Why is $ 0 \to \ker h \xrightarrow {i_h} H^n(C,g) \xrightarrow {h} Hom(H^n(C),G) \to 0 $ (Hathcher's p192) split exact?

Question

I'm reading Hatcher's book of Algebraic Topology, and I got stuck at (page 192) concerning the following split exact sequence $$ 0 \to \ker h \xrightarrow {i_h} H^n(C,G) \xrightarrow {h} Hom(H_n(C),G) \to 0 $$ It is clear that it is short exact ($h$ is surjective), however I can't see why it splits. I guess if we could show that $Hom(H^n(C),G)$ or $H^n(C,G)$ are free abelian it would do the trick.

Answer 1

So this is the idea I got, as E.KOW suggested using the splitting lemma.
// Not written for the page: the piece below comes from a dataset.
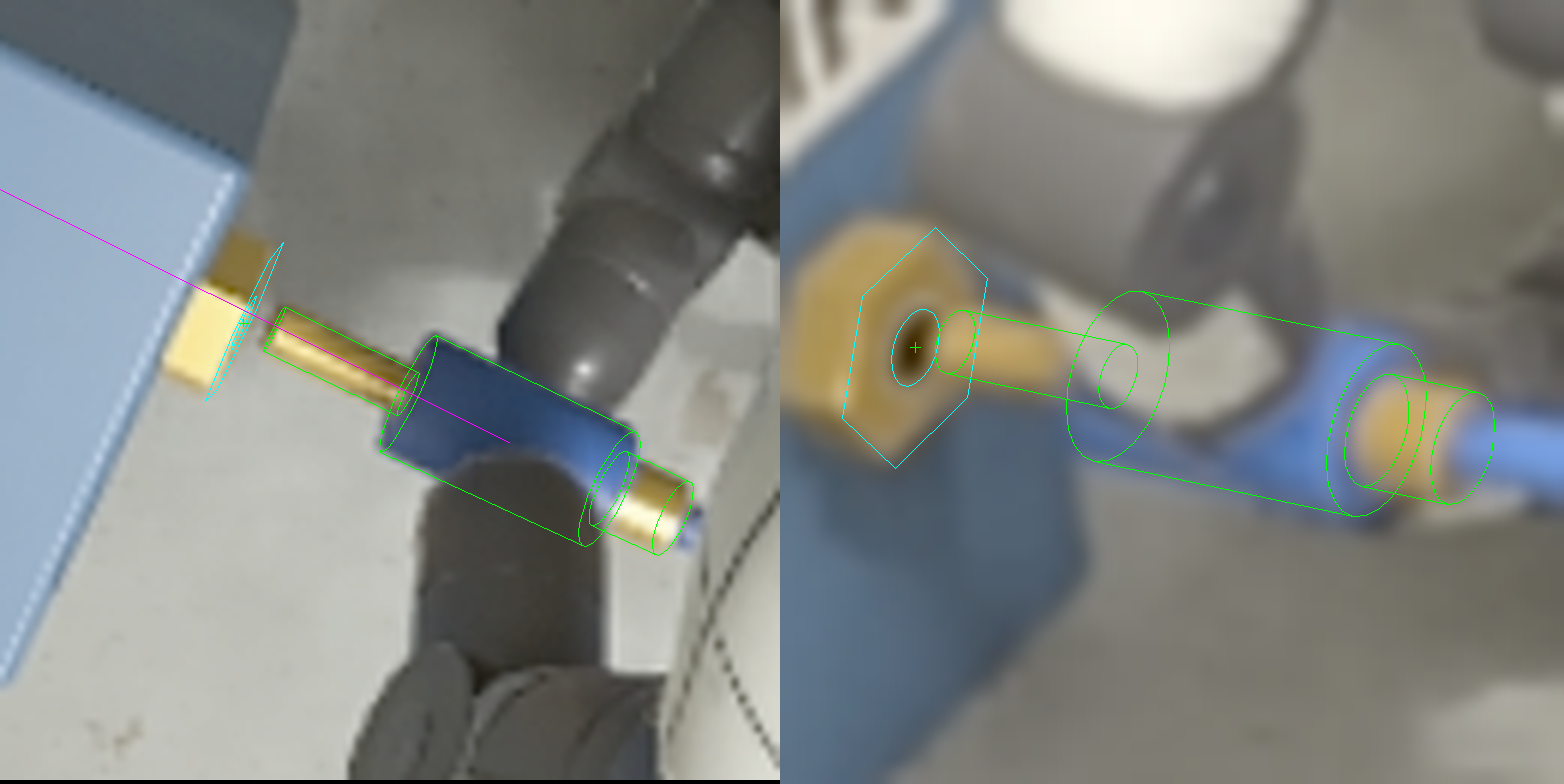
We have that the following sequence $$ 0 \to Z_n \xrightarrow {i_Z} C_n \xrightarrow {\partial_n} B_{n-1} \to 0 $$ is split exact. Thus, by the splitting lemma, there exists $t \colon C_n \to Z_n$ such that the restriction to $Z_n$ yields the identity over $Z_n$ ($id_{Z_n}$)

To show that $h$ is surjective, take $g \colon H_n(C) \to G$ and consider $\varphi = (g \circ q) \circ t \colon C_n \to G$ (where $q \colon Z_n \to Z_n/B_n$ is the quotient map). We can easily show that $[\varphi] \in H^n(C,G)$ and that $h([\varphi])=g$

Now consider \begin{align} q \colon Hom(H_n(C),G) &\to H^n(C,G) \\ g &\mapsto [(g \circ q) \circ t] \end{align} Showing that q is a morphism, we can conclude using the splitting lemma again (since $h \circ q = id$ over $Hom(H_n(C),G))$.